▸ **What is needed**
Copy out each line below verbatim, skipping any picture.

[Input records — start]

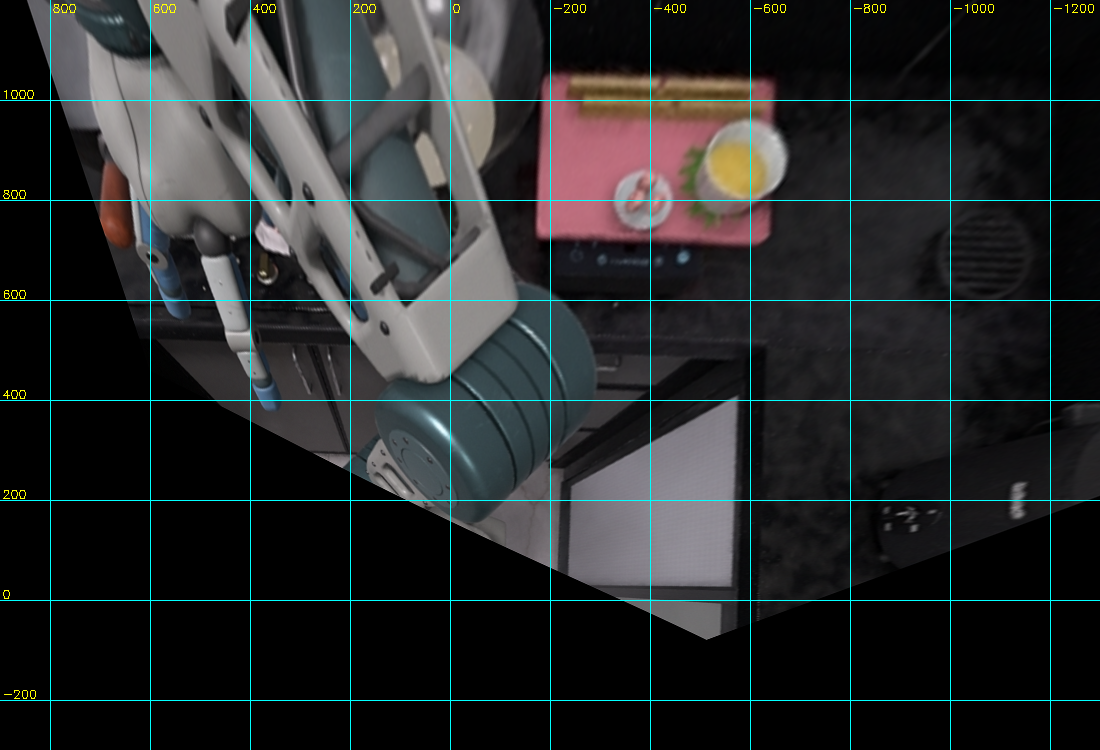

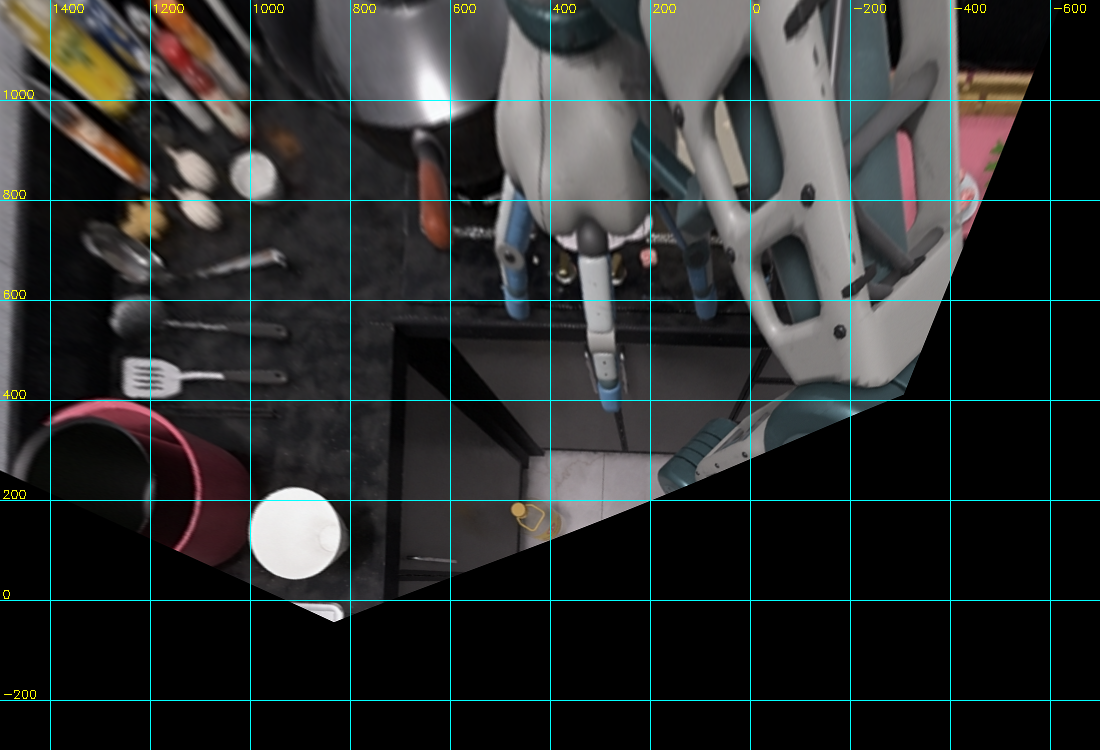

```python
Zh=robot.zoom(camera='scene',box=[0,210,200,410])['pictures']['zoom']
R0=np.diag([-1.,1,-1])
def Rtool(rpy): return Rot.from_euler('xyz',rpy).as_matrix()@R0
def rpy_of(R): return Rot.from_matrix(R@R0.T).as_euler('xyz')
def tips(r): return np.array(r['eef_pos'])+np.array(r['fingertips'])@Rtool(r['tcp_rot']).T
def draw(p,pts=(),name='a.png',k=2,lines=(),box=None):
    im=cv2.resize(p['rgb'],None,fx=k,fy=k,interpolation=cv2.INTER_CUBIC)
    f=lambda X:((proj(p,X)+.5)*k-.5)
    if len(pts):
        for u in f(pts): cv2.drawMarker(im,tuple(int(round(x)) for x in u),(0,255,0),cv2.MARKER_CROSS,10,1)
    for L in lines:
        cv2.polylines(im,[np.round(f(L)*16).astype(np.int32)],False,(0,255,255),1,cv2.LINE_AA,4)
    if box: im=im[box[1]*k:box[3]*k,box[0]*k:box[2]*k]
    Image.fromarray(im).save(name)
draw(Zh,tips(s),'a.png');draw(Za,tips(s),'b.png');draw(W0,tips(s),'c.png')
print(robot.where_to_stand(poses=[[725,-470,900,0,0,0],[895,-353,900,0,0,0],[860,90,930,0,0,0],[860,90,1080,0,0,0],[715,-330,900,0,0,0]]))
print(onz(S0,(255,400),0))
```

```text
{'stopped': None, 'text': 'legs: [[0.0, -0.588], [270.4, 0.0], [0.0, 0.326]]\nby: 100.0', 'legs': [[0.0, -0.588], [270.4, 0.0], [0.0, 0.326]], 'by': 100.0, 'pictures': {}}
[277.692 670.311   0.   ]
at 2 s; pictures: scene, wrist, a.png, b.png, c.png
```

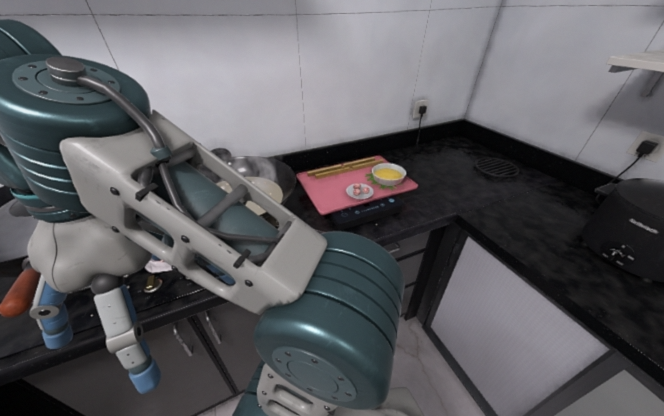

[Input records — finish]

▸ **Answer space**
```python
Zh=robot.zoom(camera='scene',box=[0,210,200,410])['pictures']['zoom']
R0=np.diag([-1.,1,-1])
def Rtool(rpy): return Rot.from_euler('xyz',rpy).as_matrix()@R0
def rpy_of(R): return Rot.from_matrix(R@R0.T).as_euler('xyz')
def tips(r): return np.array(r['eef_pos'])+np.array(r['fingertips'])@Rtool(r['tcp_rot']).T
def draw(p,pts=(),name='a.png',k=2,lines=(),box=None):
    im=cv2.resize(p['rgb'],None,fx=k,fy=k,interpolation=cv2.INTER_CUBIC)
    f=lambda X:((proj(p,X)+.5)*k-.5)
    if len(pts):
        for u in f(pts): cv2.drawMarker(im,tuple(int(round(x)) for x in u),(0,255,0),cv2.MARKER_CROSS,10,1)
    for L in lines:
        cv2.polylines(im,[np.round(f(L)*16).astype(np.int32)],False,(0,255,255),1,cv2.LINE_AA,4)
    if box: im=im[box[1]*k:box[3]*k,box[0]*k:box[2]*k]
    Image.fromarray(im).save(name)
draw(Zh,tips(s),'a.png');draw(Za,tips(s),'b.png');draw(W0,tips(s),'c.png')
print(robot.where_to_stand(poses=[[725,-470,900,0,0,0],[895,-353,900,0,0,0],[860,90,930,0,0,0],[860,90,1080,0,0,0],[715,-330,900,0,0,0]]))
print(onz(S0,(255,400),0))
```

```text
{'stopped': None, 'text': 'legs: [[0.0, -0.588], [270.4, 0.0], [0.0, 0.326]]\nby: 100.0', 'legs': [[0.0, -0.588], [270.4, 0.0], [0.0, 0.326]], 'by': 100.0, 'pictures': {}}
[277.692 670.311   0.   ]
at 2 s; pictures: scene, wrist, a.png, b.png, c.png
```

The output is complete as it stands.